I’m not sure if it’s specific to swimmers, but it’s what I have known for over 30 years now. It’s been with me through some amazing times in my life…. and some really horrible times.

I am talking about the black line. Up there, that runs the length of the pool. It’s one of my longest standing friends and at times my fiercest enemies. Wherever I go in my life, I always find it. I always look for it. It provides me with a sense of comfort. No matter what city I am in, what time of day, no matter what is happening in the world around me, the minute I push-off the wall in a streamline….. it’s there. It’s the common denominator of so many things in my life.

As a kid I followed it. In swim team we circled around it, and then in meets had to remember to stay on it. Through those years I cried in my goggles more times than I will ever admit to you, but I laughed just as much. I remember when my grandmother died, I was 12. My first experience with death and the beginning of my hatred for that f*cking disease we call cancer. I have a slight issue with cancer as you might have noticed.

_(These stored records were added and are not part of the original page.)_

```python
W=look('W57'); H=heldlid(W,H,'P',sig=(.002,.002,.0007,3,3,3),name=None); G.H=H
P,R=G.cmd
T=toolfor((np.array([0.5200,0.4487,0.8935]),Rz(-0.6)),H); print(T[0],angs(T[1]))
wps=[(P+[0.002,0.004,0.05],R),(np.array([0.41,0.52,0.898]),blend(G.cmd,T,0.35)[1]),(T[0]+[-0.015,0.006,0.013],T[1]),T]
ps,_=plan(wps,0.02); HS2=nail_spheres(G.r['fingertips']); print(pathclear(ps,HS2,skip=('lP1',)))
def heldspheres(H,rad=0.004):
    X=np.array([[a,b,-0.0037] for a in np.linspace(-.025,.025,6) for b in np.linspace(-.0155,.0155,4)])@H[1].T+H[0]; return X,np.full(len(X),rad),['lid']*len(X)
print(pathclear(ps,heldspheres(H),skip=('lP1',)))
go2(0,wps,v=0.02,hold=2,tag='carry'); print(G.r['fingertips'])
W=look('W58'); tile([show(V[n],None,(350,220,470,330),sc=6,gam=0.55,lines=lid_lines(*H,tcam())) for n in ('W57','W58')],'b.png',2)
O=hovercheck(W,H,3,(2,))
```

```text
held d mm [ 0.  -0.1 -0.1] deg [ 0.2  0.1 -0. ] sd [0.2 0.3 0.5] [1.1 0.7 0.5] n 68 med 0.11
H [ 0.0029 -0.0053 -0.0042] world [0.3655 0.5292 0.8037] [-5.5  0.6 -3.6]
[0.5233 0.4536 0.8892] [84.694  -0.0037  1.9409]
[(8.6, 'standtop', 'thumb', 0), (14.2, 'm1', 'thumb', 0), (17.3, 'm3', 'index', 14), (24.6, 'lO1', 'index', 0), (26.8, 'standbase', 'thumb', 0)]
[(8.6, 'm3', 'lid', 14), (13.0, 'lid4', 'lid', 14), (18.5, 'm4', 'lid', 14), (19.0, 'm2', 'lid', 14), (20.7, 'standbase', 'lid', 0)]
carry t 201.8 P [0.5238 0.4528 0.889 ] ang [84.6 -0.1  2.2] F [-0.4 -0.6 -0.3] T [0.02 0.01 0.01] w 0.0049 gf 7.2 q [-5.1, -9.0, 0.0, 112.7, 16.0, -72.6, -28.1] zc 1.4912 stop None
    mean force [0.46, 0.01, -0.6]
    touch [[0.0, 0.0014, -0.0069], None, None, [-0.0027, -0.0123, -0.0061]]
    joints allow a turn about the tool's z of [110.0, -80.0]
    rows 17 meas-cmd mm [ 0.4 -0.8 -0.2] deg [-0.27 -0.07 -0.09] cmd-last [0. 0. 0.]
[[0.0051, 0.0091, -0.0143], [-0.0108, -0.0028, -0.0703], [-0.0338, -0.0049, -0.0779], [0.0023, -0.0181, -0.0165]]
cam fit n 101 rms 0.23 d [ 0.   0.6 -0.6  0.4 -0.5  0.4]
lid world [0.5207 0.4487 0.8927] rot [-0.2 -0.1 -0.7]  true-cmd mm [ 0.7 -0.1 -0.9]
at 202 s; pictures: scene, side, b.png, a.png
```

I remember getting into the pool and looking down at that black line. My coach said …. just follow the line tonight.” And that’s what I did. That’s what I have always done.

When I went to college in a strange city with strange people it was the one thing familiar to me.

When I began triathlon in 1996 …. the Edinboro Triathlon…. it was the one thing I was missing. Open water was new territory for me and my black line was gone.

When I was pregnant with our son it was the one thing that never changed. I stared at it the day I delivered for 4,000 yards feeling like I was about to take an exam I hadn’t studied for. Wondering what motherhood would feel like, just a few hours away. Was I ready, would I know what to do? Who would this little boy who had been swimming with me for 9 months be when he grew up?

That black line has never had an answer for me but at the same time it’s had every answer.

Every decision I have ever had to make…. except the answer to “will you marry me” (I knew that one right away) I have swam over. I have contemplated by staring at that black line.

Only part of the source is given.